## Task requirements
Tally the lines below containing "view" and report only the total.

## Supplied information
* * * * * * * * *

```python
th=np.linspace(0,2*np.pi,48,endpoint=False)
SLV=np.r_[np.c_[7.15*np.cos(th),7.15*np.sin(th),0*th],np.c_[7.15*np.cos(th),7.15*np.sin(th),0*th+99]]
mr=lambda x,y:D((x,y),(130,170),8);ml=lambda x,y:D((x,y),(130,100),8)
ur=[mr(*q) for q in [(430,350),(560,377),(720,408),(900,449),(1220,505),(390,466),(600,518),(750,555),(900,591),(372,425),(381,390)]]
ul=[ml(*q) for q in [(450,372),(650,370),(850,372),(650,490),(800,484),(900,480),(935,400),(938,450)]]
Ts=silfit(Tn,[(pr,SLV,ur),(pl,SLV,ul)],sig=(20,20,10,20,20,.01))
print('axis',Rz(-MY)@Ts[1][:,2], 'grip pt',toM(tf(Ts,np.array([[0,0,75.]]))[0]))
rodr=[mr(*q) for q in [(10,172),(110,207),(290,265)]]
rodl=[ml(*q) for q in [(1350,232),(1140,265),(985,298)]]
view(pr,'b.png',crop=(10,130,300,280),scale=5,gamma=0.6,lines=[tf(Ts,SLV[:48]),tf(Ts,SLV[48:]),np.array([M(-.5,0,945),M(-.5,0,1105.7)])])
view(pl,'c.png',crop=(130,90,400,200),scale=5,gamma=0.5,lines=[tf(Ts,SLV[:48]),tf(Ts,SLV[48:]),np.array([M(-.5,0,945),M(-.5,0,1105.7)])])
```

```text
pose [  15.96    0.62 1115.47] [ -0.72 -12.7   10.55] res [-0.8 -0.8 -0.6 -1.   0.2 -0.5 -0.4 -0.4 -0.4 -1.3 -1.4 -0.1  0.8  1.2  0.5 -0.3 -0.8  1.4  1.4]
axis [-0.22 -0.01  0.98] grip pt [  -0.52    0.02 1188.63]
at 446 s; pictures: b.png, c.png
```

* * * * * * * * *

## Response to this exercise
2